Prior to speaking, the bishop greeted me and told me that there was no time constraint. There was no pressure to fill time, nor was there a problem if I were to go over the ten minute allotted speaking time. I said to him, "I really like that!" and he responded, "We do too." With no pressure either way, it felt as though the spirit could really flow, and it did!
After the bishop announced that I would be speaking, he said we would close with the hymn, "True to Faith". My heart lit up. I had planned to read the lyrics to "True to the Faith " in my talk as I had felt inspired to the night before. The Lord is amazing!
I ended up speaking for about fifteen minutes, and after the meeting had ended, some of my friends and neighbors asked me if they could have a copy of my talk. I didn't feel I had anything adequate to share, I had given my talk from a paper filled with bullet points and quotes. So, today I took the time to type up what I shared in yesterday's sacrament meeting, as well as the parts I skipped over. Here it is.
I was asked to speak about the fruits of our faith, and finding refuge from life’s storms. It felt very fitting with the Come Follow Me lesson from this last week as well as everything going on in the world right now. As I pondered this topic, three things came to mind;
First, there have been a lot of storms since now and last March, when life drastically changed for everyone.
Second, during this time, I have come to know of many people who have suddenly taken their life. Enough to count on two hands.
Third, in the last seven days, I’ve witnessed two friends renounce their faith and walk away from the gospel. As far as I'm concerned, that’s two people too many.
During these hard times, I’ve seen many friends and family struggle, as I am sure many of us have. I’ve also noticed that those who don’t believe in God, or have abandoned Him, seem to struggle the most. They struggle because they try to face the storms on their own. Alone.
Storms will do one of two things; they will either make our testimony, or break it. It all depends upon our faith. We have been reading about faith in Alma this last week in Come Follow Me, and I have been reflecting on this topic all week. I'd like to share with you one of the storms that our family has been dealing with.
Earlier this year, prior to COVID, we decided to get a dog. We bought an English Labrador Retriever puppy who we named "Ace". He has been so good for our kids, especially during these crazy times. Yes, he has been our greatest joy and also our greatest trial.
Last week he injured his foot and it has required 24/7 care. Just when the wound starts healing he manages to reopen it and he leaves a trail of bloody paw prints through the house. This trial has been exhausting, and there have been days when every one of us has said, "I'm done. I give up. I can't do this anymore." It has definitely been hard.

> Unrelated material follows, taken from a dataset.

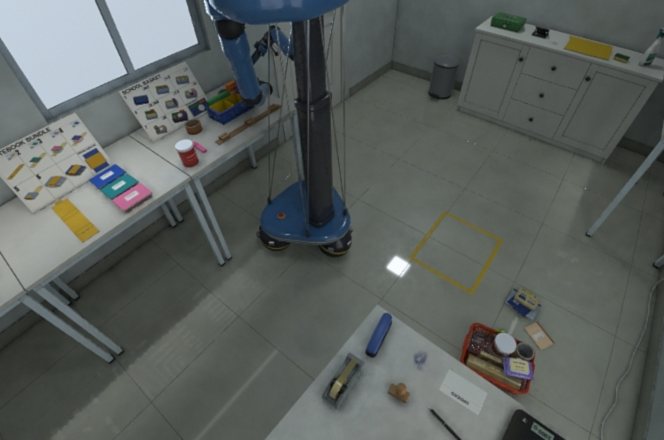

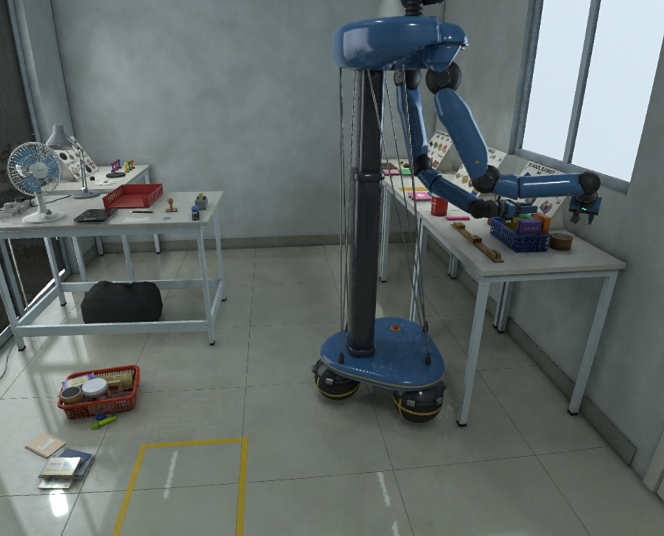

The other day I decided to make a list of all of the difficult feelings I have felt during these last few months. I have felt;
• Uncertain
• Alone
• Uneasy
• Anxious
• Frustrated
• Cluster phobic
• Defeated
• Annoyed
• Disappointed
• Exhausted
Which have led to me feeling, Humbled.
Because of this, I am grateful for life's storms and challenges. You see, they make us even more dependent upon the lord. They humble us. And as Alma taught, humility softens our heart. When our heart is soft, seeds of faith can be planted.
Often when I think of faith, I think of my pioneer ancestors. This week we'll be celebrating Pioneer Day. Again, the timing of this topic couldn't have been more perfect.
I have a wonderful heritage of pioneer ancestors who immigrated from Switzerland, Denmark, Norway, Sweden, Germany, England, and Ireland. Some of them sacrificed everything for the gospel and to come to America. Others were so poor that they didn't have much to give up, the gospel is what gave them hope and something to live for. My ancestors experienced many trials on their journey to America, including being disowned by family, kidnapped by Indians, robbed of all possessions and family heirlooms, attacked by mobs and persecuted for their beliefs, betrayed by friends, afflicted with sickness, and experiencing the sudden and unexpected deaths of parents, spouses, and young children.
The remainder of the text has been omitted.